First published in 1956, Love and Salt Water is a mature and, at times, disturbing synthesis of Ethel Wilson’s major themes: the independence of human lives, the strange alchemy of chance, and the healing illumination of love.
Ethel Davis Wilson was a Canadian writer of short stories and novels.
Born in Port Elizabeth, South Africa, she moved to England in 1890 following the death of her mother. In 1898, after the death of her father, she was taken to live with her maternal grandmother in Vancouver, British Columbia.
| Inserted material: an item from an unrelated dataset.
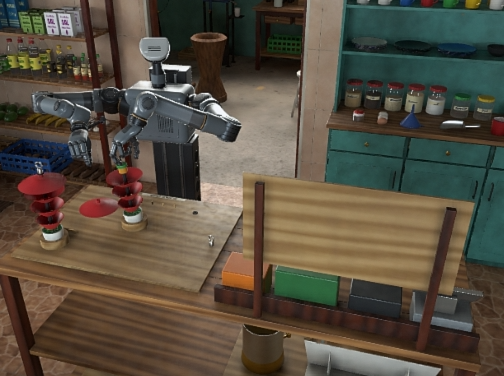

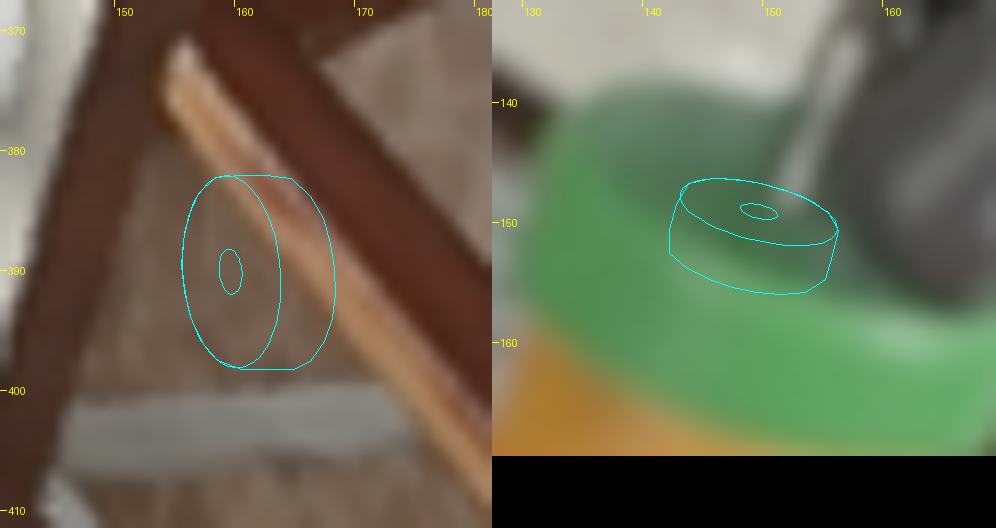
She received her teacher's certificate in 1907, and for thirteen years taught in Vancouver elementary schools.
In 1921 she married Wallace Wilson, President of the Canadian Medical Association and professor of medical ethics at the University of British Columbia.
Wilson is well known as one of the first Canadian writers to truly capture the beauty of British Colombia. She wrote often of places in BC that were important to her and was able to detail the ruggedness and magic of the landscape.
The Ethel Wilson Fiction Prize, British Columbia's top fiction award, was created in 1985, commemorating Wilson's achievements.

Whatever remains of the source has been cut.